一方でPERは5.6倍から9.3倍程度と低倍率帯にあり、成長株として評価されている状態ではなく、割安寄りの安定企業として扱われている価格帯に位置している。そのため株価はテーマ材料で急騰するタイプではなく、利益水準に沿って時間をかけて評価が変わる性格が強い。
良い場合は、自動車電装やコネクタ需要の拡大が続き利益率が13%前後で安定するシナリオである。ROEが11〜13%程度まで上昇し評価がPER10倍から12倍程度へ見直されると、利益増加と評価修正が同時に進む形となる。この場合5年後の株価は3,700円から4,900円程度まで上昇する可能性がある。値動きは急騰型ではなく、決算ごとにゆるやかに切り上がる右肩上がりになりやすく、長期保有型の上昇パターンに近い。

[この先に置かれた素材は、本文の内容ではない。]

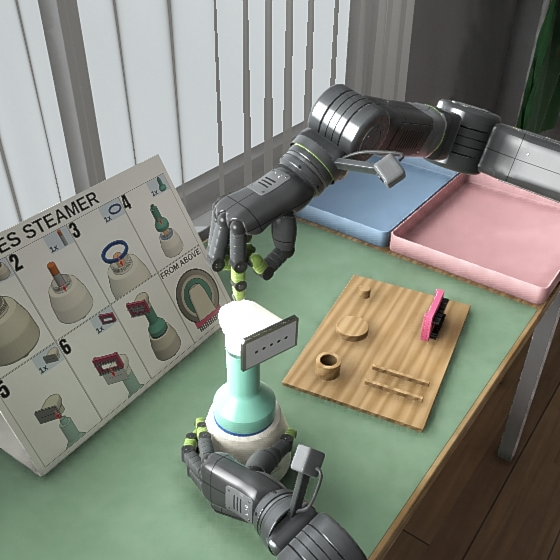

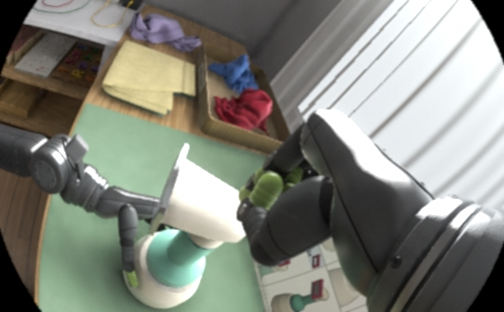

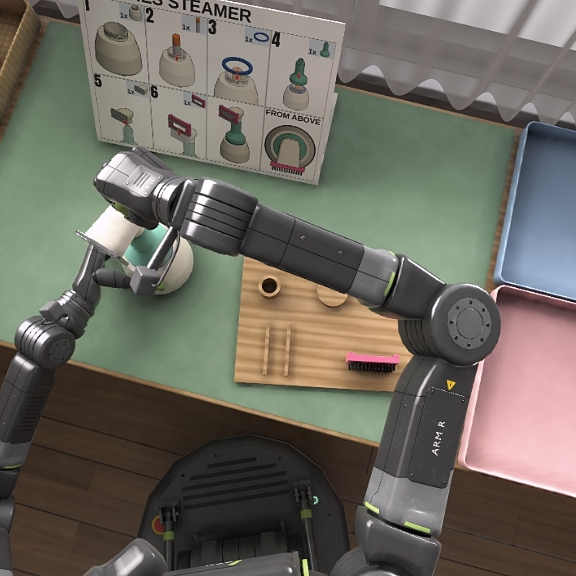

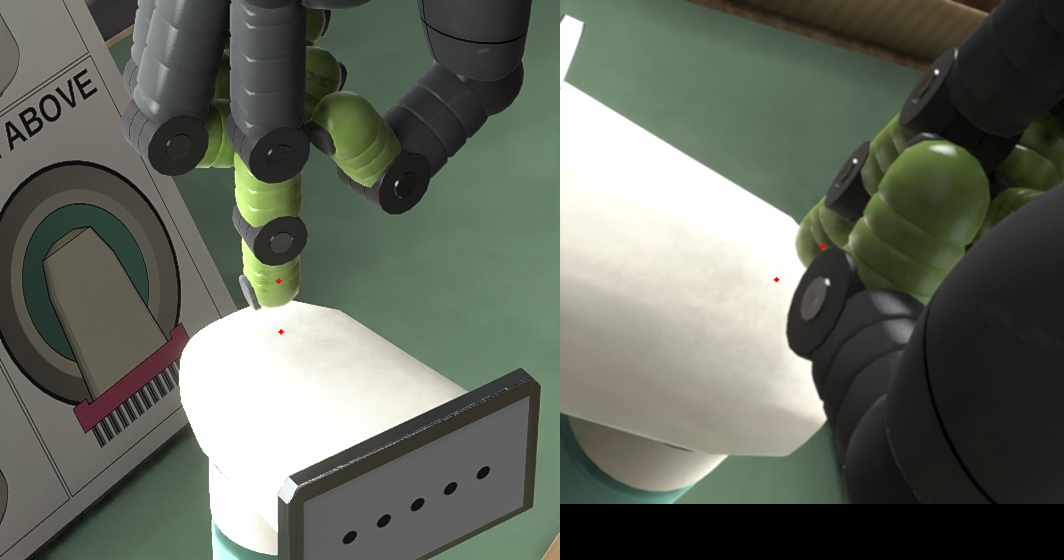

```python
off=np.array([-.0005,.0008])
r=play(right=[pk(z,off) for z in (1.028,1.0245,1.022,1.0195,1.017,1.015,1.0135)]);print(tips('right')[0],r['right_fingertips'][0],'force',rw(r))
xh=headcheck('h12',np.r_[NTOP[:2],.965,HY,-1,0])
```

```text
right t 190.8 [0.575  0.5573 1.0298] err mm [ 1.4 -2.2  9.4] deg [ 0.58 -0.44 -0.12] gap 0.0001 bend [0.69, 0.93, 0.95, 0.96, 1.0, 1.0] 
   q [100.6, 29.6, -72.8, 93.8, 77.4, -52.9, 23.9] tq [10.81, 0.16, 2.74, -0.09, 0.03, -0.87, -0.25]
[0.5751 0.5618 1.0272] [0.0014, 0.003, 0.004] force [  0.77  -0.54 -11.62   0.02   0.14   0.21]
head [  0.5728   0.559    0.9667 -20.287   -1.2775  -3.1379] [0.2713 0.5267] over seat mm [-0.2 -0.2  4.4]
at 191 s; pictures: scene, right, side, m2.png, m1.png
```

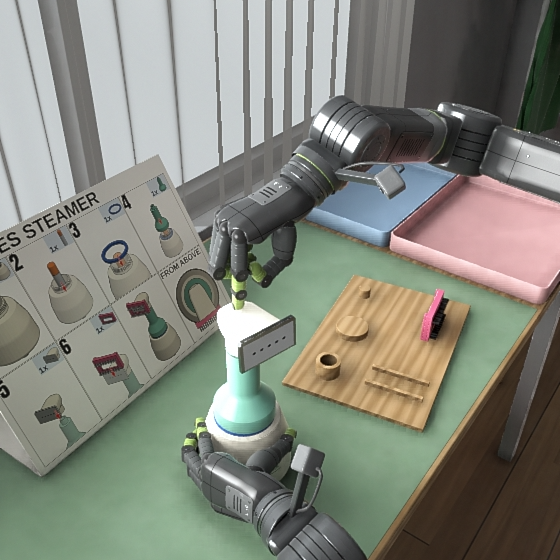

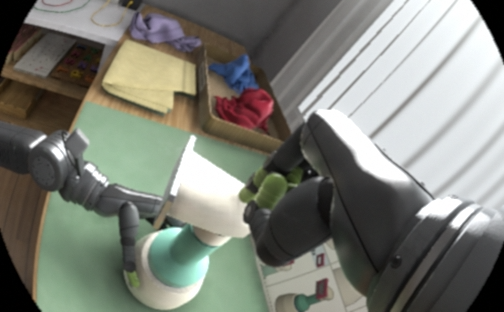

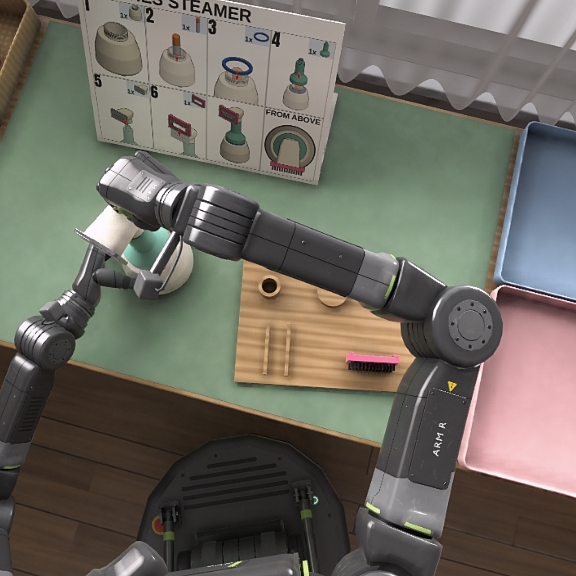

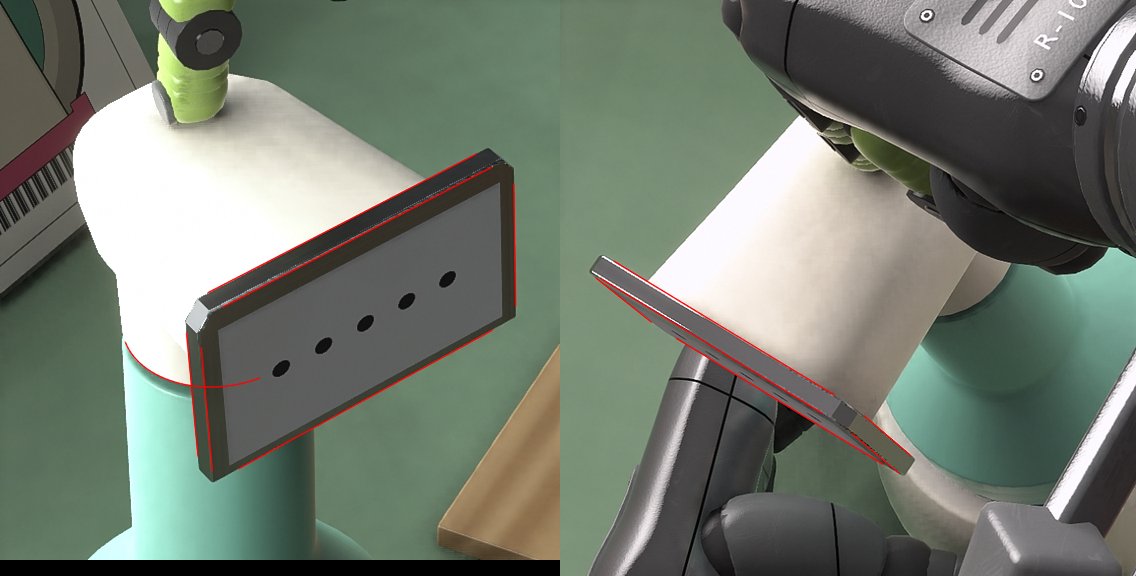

中間の場合は、増収は続くが伸び率が落ち着き安定成長へ移行するシナリオである。営業利益率は12%前後、ROEは10%前後で横ばいとなり、評価はPER7倍から9倍の範囲に収まる。この場合5年後の株価は2,600円から3,400円程度のレンジで推移しやすい。配当利回り3%台が下値意識として働き、大きく崩れにくい一方で、大きな上昇材料も出にくくボックス圏の長期推移になりやすい。
悪い場合は、自動車関連需要の減速や設備投資循環の影響で利益率が10%前後へ低下しROEも8%台へ戻るシナリオである。評価がPER5倍から6倍へ縮小すると、5年後の株価は1,900円から2,600円程度まで下落する可能性がある。赤字転落のような急落は想定しにくいが、評価縮小によるじわじわした下げになりやすい。
総合すると現在値2,650円は高成長を織り込んだ水準ではなく、安定企業としての評価帯にある。上昇余地は利益率の改善と評価修正に依存し、急騰よりも時間をかけた上昇になりやすい一方、大幅な崩れも起こりにくい。株価は短期材料より収益性の変化に反応しやすく、長期では緩やかな右肩上がりか横ばいを挟みながら切り上がるタイプの値動きの銘柄と整理できる。
この記事の最終更新日:2026年2月7日
※本記事は最新の株価データに基づいて作成しています。